Peck ready for new challenges at Purdue
At the age of 16, Lily Peck was put on an airplane headed for Los Angeles, California, to participate in a three-week cross-country bicycle ride that ended in Bloomington, Indiana.
So beginning an educational track to become a genetic researcher with the goal of curing pediatric cancer does not seem so daunting for Shelbyville High School’s valedictorian.
Peck intertwined details of one particularly long leg of that 2017 ride into her commencement speech Saturday at William L. Garrett Gymnasium. But there was so much more to that trip, and the one she completed in 2018 and the one she is about to embark on later this month.
“There are so many things I’ve learned over the course of the trip,” said Peck. “When I first went on it I was 16 and I had never been away from my parents that long and never really lived on my own. So going away with strangers for a three-week long trip was awesome.”
Peck was Shelbyville’s No. 1 ranked student academically since 8th grade. She’s been riding competitively in different disciplines even longer.
“I started cycling in sixth grade and I first started racing at the end of sixth grade,” she explained.

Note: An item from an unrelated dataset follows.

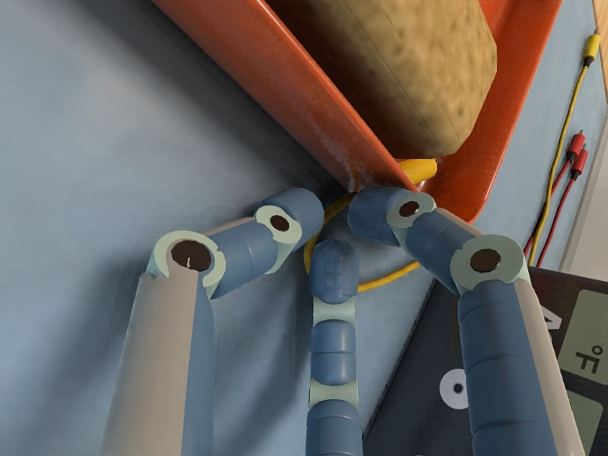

Peck competes in road races, mountain bike events and cyclo-cross. Her father, Ty, was a competitive racer for years and his only child was typically there to assist with preparations and watch. And when he decided to step back from racing, Lily saw an opportunity to step up.
“Being the annoying child that I was, I said I will start racing now. We’re not done with this yet,” she said.
On May 1, 2013, Peck won her first mountain bike race, although she admitted she had no idea she had crossed the finish line. The date sticks in her head because it was her mom’s birthday.
“We made my mom, on her birthday, come to this poor mountain bike race in the middle of nowhere,” said Peck. “There were only two or three other girls in the race. I remember coming to the finish line and I had no clue how the race worked so I was like, ‘Am I done yet or do I do another lap?’”
Peck found she had natural talent for racing and combined it with an unrelenting pursuit of not being labeled “good for a girl.” She has risen to the highest level of racing just short of being a professional, and is a certified professional in cyclo-cross, a unique sport that is competed on outdoor courses with obstacles that force riders to dismount and carry their bikes to the next part of the course.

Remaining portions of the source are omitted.